Teaching hospital in the United States

Texas Health Presbyterian Hospital Dallas (often called Presby, Presbyterian, or Dallas Presbyterian) is a teaching hospital and tertiary care facility in the United States, located in the Vickery Meadow area of Dallas, Texas. It is the flagship institution of 29 hospitals in Texas Health Resources, the largest healthcare system in North Texas and one of the largest in the United States. The hospital, which opened in 1966, has 875 beds and around 1,200 physicians. The hospital is the largest business within Vickery Meadow.
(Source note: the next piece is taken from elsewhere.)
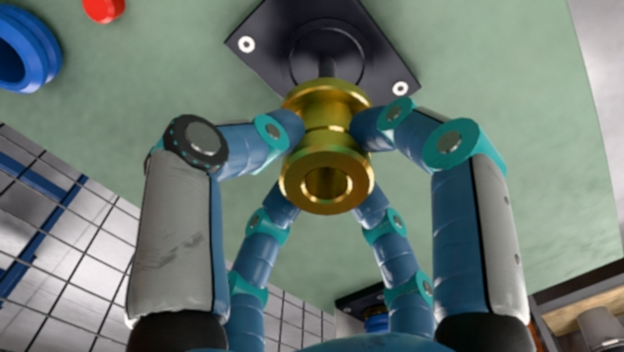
In 2008, the hospital implemented a program in which critical care physician specialists are available to patients in the medical and surgical intensive care units 24 hours a day, eliminating ventilator-associated pneumonia, central line infections and pressure ulcers. The hospital has maintained an active internal medicine residency training program since 1977, and hosts rotating medical students from University of Texas Southwestern Medical Center.

==Ebola virus outbreak==
In 2014, the hospital was thrust into the national spotlight as the site of the first Ebola case diagnosed in the United States (see Ebola incident). One patient, Thomas Eric Duncan, who allegedly told healthcare workers there that he had recently traveled from Liberia, was not initially diagnosed with Ebola, but sent home. When he continued to become sicker he returned to the hospital, where his Ebola was correctly diagnosed, but he died of the disease. Two nurses who had treated this patient, Nina Pham and Amber Joy Vinson, subsequently contracted Ebola. Ms. Vinson had flown from Dallas to Ohio and back before she was diagnosed with Ebola, potentially exposing a number of other people to the disease in the meantime.

==Notable patients==
- John McClamrock - American high school football player injured during a game and paralyzed for the remainder of his life.
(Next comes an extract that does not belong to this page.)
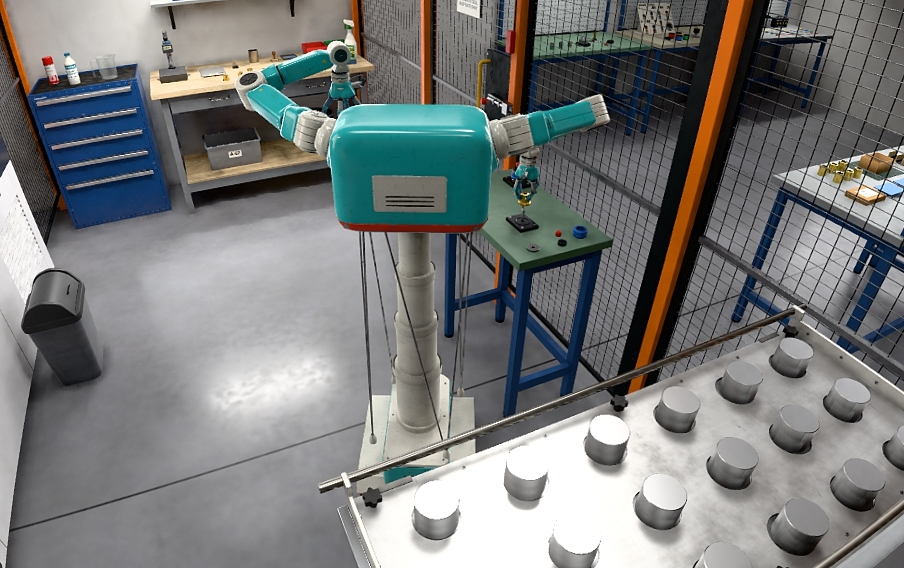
- George W. Bush (43rd President of the United States) successfully received a stent here in a surgical procedure after a blockage was found in an artery during a physical examination at Dallas's Cooper Clinic.
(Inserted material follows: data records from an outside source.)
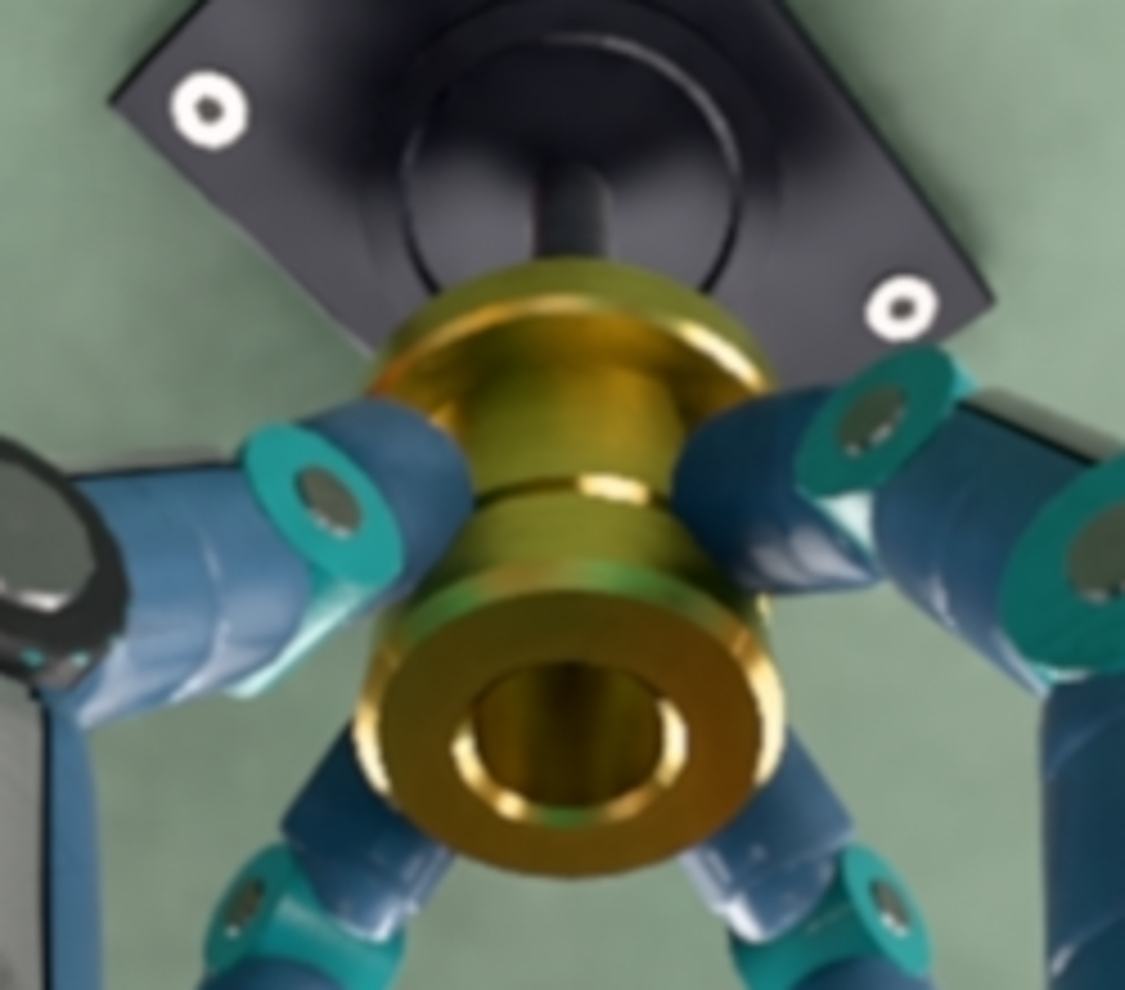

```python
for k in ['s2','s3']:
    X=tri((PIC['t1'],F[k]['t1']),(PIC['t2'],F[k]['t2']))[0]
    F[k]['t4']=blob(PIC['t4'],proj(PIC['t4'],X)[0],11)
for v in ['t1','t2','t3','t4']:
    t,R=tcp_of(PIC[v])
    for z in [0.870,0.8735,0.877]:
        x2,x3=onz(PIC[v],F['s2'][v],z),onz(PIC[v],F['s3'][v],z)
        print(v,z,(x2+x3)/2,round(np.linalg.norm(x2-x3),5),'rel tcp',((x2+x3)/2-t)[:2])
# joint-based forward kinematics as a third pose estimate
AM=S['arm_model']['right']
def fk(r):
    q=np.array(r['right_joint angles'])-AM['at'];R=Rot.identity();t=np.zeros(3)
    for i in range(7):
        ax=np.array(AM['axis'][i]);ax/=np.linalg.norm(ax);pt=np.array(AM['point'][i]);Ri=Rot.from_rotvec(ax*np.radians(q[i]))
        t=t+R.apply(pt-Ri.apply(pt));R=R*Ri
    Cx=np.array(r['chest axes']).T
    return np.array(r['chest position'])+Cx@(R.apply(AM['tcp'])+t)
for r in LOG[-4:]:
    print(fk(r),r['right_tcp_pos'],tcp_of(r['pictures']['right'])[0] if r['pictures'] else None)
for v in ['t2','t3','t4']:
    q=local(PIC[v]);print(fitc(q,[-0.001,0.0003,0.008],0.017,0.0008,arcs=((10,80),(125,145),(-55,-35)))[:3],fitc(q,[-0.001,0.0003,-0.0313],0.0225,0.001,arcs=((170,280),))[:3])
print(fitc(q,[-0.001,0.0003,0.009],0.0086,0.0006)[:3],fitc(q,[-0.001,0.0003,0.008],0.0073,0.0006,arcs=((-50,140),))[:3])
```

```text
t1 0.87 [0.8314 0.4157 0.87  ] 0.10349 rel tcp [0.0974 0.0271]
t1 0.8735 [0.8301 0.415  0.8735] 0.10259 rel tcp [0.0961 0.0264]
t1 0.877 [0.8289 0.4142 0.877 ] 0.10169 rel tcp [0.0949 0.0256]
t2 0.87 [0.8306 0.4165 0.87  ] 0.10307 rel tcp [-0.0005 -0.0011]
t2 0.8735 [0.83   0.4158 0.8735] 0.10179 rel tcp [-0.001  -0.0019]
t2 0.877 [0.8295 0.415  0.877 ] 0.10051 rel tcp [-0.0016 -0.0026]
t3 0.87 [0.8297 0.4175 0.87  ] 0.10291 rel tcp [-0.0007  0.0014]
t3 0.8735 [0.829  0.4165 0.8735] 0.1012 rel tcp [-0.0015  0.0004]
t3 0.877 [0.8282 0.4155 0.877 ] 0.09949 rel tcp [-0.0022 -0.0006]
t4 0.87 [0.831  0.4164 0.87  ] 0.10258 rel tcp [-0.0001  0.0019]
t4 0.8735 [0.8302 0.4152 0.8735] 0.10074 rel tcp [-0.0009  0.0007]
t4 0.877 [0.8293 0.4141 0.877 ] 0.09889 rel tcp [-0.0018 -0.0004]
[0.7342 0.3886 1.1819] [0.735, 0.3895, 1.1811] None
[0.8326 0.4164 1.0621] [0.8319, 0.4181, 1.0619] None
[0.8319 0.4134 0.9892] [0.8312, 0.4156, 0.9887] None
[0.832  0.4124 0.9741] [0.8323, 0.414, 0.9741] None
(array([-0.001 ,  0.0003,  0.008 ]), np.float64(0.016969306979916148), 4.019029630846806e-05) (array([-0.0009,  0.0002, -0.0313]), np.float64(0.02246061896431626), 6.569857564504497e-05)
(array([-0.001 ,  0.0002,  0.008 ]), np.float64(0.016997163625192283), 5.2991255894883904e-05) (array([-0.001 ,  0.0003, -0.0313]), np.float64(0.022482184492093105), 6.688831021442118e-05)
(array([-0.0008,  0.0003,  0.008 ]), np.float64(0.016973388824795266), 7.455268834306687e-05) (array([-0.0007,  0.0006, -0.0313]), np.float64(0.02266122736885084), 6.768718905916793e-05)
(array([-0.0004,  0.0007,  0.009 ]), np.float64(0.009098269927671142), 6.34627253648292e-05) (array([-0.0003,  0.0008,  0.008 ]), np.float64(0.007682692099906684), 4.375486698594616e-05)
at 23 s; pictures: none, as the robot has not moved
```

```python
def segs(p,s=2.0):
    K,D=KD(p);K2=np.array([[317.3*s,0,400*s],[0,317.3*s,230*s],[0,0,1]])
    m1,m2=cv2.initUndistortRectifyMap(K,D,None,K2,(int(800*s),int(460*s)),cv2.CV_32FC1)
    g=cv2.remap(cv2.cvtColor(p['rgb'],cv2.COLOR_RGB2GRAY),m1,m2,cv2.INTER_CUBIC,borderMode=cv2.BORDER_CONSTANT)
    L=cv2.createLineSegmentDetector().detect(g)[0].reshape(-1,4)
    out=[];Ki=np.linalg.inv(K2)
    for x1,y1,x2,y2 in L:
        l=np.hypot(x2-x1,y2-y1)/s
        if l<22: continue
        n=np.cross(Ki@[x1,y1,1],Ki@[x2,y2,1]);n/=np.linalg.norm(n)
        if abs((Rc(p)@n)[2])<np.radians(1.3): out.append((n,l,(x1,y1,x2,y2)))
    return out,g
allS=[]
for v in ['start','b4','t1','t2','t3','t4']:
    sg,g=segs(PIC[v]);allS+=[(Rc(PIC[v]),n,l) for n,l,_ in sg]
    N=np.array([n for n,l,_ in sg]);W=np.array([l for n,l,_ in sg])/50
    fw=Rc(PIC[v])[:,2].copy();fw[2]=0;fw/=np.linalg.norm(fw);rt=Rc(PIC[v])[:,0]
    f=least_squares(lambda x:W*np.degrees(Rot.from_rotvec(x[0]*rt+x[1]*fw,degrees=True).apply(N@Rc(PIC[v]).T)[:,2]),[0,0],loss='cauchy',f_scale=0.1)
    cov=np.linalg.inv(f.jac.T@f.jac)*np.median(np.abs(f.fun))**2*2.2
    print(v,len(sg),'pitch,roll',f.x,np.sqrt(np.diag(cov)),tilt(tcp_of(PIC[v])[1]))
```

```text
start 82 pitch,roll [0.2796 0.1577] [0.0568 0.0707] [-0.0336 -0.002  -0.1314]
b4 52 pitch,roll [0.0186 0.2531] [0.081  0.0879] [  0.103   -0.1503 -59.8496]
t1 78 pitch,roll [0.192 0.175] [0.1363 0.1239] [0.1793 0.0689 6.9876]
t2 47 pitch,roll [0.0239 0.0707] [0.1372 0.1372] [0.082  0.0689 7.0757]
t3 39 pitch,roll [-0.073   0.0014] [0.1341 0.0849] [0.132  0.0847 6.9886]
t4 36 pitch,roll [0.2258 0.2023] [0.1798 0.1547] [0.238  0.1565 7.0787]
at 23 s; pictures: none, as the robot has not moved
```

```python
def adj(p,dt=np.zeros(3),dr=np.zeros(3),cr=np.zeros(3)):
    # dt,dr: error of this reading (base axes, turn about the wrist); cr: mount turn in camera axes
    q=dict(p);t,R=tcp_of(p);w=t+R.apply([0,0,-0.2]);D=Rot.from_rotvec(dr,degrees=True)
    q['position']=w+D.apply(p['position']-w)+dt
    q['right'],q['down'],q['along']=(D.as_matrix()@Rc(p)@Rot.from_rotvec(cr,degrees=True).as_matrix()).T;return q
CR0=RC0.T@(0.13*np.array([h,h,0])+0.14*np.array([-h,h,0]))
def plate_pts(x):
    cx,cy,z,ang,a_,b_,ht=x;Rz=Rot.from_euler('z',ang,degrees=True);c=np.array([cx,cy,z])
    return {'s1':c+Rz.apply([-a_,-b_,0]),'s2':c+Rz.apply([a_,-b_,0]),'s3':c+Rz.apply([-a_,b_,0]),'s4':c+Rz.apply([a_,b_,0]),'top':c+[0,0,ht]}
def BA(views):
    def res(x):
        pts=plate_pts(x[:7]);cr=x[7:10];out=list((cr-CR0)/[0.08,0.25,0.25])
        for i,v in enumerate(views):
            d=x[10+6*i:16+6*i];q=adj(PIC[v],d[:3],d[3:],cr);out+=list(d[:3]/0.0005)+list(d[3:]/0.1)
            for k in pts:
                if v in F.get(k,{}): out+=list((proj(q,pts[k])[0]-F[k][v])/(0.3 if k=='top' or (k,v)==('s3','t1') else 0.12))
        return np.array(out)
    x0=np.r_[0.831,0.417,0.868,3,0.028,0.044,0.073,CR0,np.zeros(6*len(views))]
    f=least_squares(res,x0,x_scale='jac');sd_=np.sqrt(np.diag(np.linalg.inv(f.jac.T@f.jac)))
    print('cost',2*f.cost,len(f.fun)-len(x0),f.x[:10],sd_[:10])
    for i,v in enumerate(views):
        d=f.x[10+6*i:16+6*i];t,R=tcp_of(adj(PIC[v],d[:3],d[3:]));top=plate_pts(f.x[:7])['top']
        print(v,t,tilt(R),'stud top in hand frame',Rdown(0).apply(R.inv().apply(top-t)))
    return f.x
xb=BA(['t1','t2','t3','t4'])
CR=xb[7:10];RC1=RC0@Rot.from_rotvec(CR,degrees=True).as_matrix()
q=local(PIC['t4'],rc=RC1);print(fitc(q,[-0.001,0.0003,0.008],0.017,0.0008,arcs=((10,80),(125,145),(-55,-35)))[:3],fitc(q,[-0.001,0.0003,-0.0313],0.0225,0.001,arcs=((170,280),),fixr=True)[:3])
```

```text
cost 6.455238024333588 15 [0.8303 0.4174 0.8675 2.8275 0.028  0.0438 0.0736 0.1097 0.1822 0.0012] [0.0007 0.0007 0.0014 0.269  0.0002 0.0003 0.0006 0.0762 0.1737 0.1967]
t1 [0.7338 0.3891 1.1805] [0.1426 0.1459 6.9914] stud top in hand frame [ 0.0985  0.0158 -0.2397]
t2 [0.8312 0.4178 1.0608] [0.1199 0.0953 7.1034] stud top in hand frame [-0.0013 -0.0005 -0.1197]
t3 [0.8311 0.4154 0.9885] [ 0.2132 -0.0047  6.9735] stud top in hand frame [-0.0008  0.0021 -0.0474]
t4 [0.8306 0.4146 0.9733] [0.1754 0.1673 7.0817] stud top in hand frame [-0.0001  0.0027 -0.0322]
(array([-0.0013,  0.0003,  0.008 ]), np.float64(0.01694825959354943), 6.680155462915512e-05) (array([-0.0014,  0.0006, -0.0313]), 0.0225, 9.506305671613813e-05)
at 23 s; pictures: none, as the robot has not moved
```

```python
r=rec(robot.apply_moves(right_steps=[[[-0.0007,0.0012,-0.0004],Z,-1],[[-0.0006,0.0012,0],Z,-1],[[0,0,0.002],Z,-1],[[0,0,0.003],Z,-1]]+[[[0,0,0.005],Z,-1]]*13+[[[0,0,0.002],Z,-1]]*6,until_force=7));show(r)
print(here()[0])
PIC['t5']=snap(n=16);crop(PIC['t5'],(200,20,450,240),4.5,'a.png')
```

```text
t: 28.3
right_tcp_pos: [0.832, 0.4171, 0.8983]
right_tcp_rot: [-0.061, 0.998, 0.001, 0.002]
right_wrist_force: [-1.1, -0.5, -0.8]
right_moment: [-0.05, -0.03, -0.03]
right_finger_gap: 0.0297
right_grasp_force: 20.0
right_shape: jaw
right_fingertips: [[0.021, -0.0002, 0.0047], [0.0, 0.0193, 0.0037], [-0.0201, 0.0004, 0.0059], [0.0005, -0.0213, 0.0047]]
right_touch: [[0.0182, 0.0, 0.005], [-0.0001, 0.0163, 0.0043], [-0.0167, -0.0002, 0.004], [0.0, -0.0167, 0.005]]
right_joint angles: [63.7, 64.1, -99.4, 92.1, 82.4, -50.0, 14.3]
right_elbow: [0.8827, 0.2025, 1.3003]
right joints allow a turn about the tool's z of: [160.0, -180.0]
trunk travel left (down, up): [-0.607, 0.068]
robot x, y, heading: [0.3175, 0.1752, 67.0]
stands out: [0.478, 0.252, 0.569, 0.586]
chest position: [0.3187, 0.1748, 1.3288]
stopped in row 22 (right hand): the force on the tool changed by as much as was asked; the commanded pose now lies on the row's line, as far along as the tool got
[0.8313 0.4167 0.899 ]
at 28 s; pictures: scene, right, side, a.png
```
- Greer Garson - Academy Award Winning Actress. In her final years, Garson occupied a penthouse suite at the Presbyterian Hospital in Dallas. She died there from heart failure on April 6, 1996, at the age of 91. She is interred beside her late husband in the Sparkman-Hillcrest Memorial Park Cemetery in Dallas.
- Thomas Eric Duncan - First patient diagnosed with Ebola virus disease, and first person to develop Ebola in the United States, in late September 2014. The hospital sent him home after he allegedly told them he had just been to an Ebola infected area. After he returned to the hospital and was admitted, two nurses caught Ebola from Mr. Duncan, and were treated at the hospital as well. Nurse Nina Pham, the first person to contract Ebola in the United States, was transferred to the National Institutes of Health in Bethesda, MD. Nurse Amber Joy Vinson was transferred to Emory University Hospital in Atlanta, GA. Anonymous nurses later allege that during Duncan's time of eventual treatment there had been neither established protocol to follow nor sufficient protective gear.

==In popular culture==
Exteriors of the 1966 hospital building were used extensively in the original nighttime drama Dallas. The building represented the fictional Dallas Memorial Hospital during on location filming and in establishing shots during Seasons 2, 3 & 4 of the series which included record high rated episodes related to Who shot J.R.? storyline.